Directional sampling based reliability sensitivity analysis for independent normal variables problem is extended for the reliability sensitivity analysis involving correlated random variables. For the reliability and reliability sensitivity problem involving correlated random variables, independent normal transformation techniques, including Nataf transformation or Copula functions, are firstly employed before the implementation of directional sampling. And then the reliability and sensitivity are estimated by the directional sampling in the independent standard normal space. Employing the equivalently transformation techniques between correlated random variables and independent normal ones, the reliability sensitivity of failure probability with respect to the distribution parameters of correlated random variables can be estimated by the chain rule of derivative finally. After simple numerical example is used to demonstrate the validity and feasibility of the presented extended method, it is employed to analyze the reliability and reliability sensitivity for the aeroengine turbine blade with correlated random variables.
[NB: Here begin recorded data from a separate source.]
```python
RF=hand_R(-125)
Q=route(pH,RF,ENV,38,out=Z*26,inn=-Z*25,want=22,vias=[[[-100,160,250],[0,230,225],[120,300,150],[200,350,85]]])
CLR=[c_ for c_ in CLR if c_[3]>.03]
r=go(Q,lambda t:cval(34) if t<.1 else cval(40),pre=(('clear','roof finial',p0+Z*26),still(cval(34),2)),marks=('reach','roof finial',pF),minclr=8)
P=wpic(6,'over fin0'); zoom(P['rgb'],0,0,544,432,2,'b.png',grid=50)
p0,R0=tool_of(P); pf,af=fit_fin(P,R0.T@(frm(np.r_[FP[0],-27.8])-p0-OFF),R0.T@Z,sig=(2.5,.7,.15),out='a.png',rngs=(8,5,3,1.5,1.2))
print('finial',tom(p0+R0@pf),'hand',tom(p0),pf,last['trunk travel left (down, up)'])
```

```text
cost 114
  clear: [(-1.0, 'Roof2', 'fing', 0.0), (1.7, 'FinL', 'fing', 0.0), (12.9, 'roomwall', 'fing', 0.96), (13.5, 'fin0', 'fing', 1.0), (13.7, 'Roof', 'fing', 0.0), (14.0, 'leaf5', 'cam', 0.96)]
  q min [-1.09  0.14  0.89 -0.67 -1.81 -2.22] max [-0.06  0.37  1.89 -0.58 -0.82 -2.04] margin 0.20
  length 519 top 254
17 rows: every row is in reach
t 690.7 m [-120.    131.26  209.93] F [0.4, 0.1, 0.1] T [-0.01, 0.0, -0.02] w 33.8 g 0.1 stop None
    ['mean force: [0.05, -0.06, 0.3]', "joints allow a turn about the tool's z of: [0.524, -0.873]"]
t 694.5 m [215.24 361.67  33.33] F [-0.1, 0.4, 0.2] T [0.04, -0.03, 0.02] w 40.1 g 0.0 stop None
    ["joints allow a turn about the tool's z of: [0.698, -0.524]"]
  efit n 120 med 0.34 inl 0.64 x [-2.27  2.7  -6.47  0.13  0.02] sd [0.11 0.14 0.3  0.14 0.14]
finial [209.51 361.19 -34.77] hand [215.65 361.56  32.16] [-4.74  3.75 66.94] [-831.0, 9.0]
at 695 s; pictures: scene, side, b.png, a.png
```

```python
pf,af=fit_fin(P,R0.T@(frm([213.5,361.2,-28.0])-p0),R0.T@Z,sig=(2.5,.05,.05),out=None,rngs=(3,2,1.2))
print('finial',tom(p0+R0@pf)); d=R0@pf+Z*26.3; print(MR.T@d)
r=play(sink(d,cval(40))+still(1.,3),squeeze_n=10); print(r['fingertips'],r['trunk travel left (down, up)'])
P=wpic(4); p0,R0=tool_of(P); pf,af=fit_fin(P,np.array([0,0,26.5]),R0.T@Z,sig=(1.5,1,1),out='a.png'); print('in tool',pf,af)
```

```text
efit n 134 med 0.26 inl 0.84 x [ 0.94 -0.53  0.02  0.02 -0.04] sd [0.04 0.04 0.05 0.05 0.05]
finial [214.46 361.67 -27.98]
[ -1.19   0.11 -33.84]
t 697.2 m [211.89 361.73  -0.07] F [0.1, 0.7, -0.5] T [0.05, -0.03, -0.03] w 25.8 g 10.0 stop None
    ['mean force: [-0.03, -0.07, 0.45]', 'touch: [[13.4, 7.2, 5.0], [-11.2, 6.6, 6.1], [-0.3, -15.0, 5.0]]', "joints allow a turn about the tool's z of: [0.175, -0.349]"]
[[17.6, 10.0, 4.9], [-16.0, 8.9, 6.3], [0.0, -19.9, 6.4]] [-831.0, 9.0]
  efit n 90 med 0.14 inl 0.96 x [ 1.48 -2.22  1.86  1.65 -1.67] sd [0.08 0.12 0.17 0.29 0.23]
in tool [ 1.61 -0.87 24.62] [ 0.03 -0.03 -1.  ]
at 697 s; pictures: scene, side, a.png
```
From the results of examples, it is determined the important parameters with large influence on the reliability, and the presented method can significantly reduce the computational cost than that of classical Monte Carlo simulation. The Nataf transformation can give the equivalently transformation when the random variables are correlated normal distributed, and the Nataf transformation is a way to model the dependence structure of a random vector by a normal copula, parameterized by its correlation matrix.